In the depth of sadness, there were many slow, passive, circulating thoughts. Most of them were to do with how the family can ever cope with this, and how something like this tears so many people apart. The sadness is all encompassing. Overwhelming. Suffocating. But I embraced it. I felt like it’s part of the process. One cannot start to recover if he hasn’t hit the rock bottom of his emotional turmoil.

I thought about quitting, although it’s not really a realistic option for I’m scheduled all the way into June and I have obligations to keep. But can I really keep doing this job. Can I ever stand to face such a tragic outcome again. People in our line of work face such drastic consequences every day. Most of us are numbed by it. Most of up wake up each day and go to bed each night without ever thinking about it. We go to work. Do our best to put in a good job. And usually go home feeling that we’ve done right. But it’s when something like this hits us, then it really sinks in the unreasonable pressure that we actually face each day. That sometimes when we thought we did our best, something terrible like this could still happen.

My brother pointed out, correctly, that most things we see isn’t black and white. There are always so many factors, so many considerations, that go into our decision making and made us commit to one path or another in our clinical approaches. Critical analysis happen in a dynamic ever-changing fashion in a fast paced uncontrolled environment and often all we can do is make our most sound judgement in the presence of all the available information that we are possessing at the time.

But that does not matter. We are the gate keepers. Between good outcome, and terrible ones.

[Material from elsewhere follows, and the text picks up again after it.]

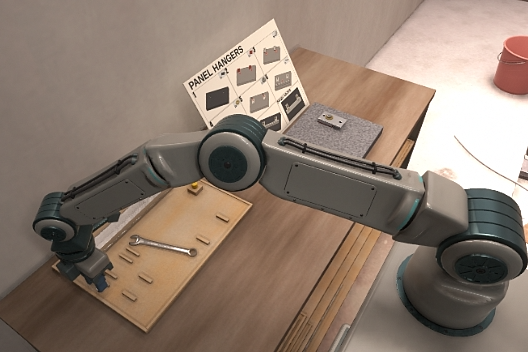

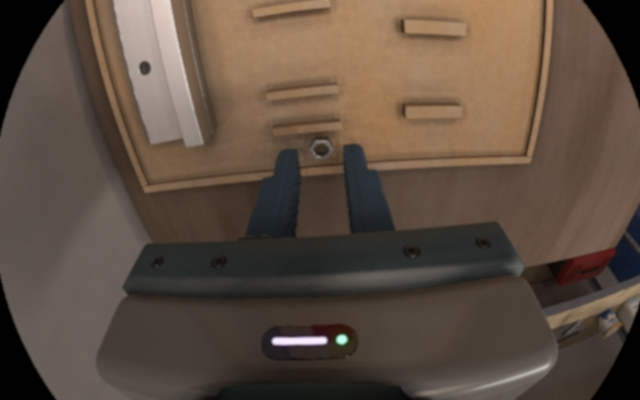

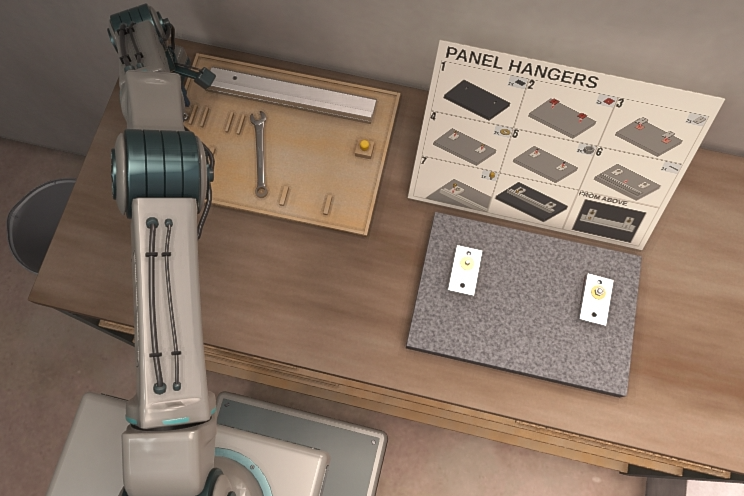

By the fifth day, drips of normal human emotions starts to passively creep back into my head. Desires, hopes, even the occasional brief smile when I see a funny commercial on TV. Like faint flickers of a tiny candle light, my mind quickly smothers it. Go away, as if to say. I’m not ready to welcome you back. I’m still feeling sad.

On the 6th day, with 2 days to go before I have to work again (I gave myself a week to recover from this), I started to force myself to live somewhat of a normal routine. I hit the gym again, did a bit more self study, and even tried a little bit of Christmas shopping and then had dinner with a friend. If I were to perform at my best again, which is what every shift requires, I needed to gradually pull myself back together.

On day 7, with one more day before going back to work, I told myself, it’s time to put this away in my mind. No it’s not the same as forgetting about it. There are lessons to be learned. But I can’t be wearing this on my conscience and still expect myself to perform admirably.

I have to be able to face the consequences of whatever happens as long as I try my best. I have to be okay with the risk of another bad outcome, even though I dearly hope nothing like this ever happens again. A close friend and a colleague reminded me, that as much as we like to play the role of the determinant in our patient’s outcome, very often all we can be is the best possible facilitator. There are things beyond our control. We do our best with what we can control, and try to learn to let go of the rest.

One of the more productive thing was returning to work (I couldn’t have done it any earlier, but a week was about the right time to get myself back into functional mode). Going in, and just simply focusing on the medicine, doing what I’ve always done, applying my same reasoning and decision making that I trust, helped filtered away some lingering doubts and uncertainty. Seeing new faces, and just focusing on solving their problems, helped refocused my attention onto others and not what’s been going on. There are still moments of vulnerability, but with each shift the patterns become more regular, and my trade-mark quick shuffle started to pick up its pace again as my mind warp back into turbo mode, releasing the surge of serotonin that not only lifts my productivity, but my mood.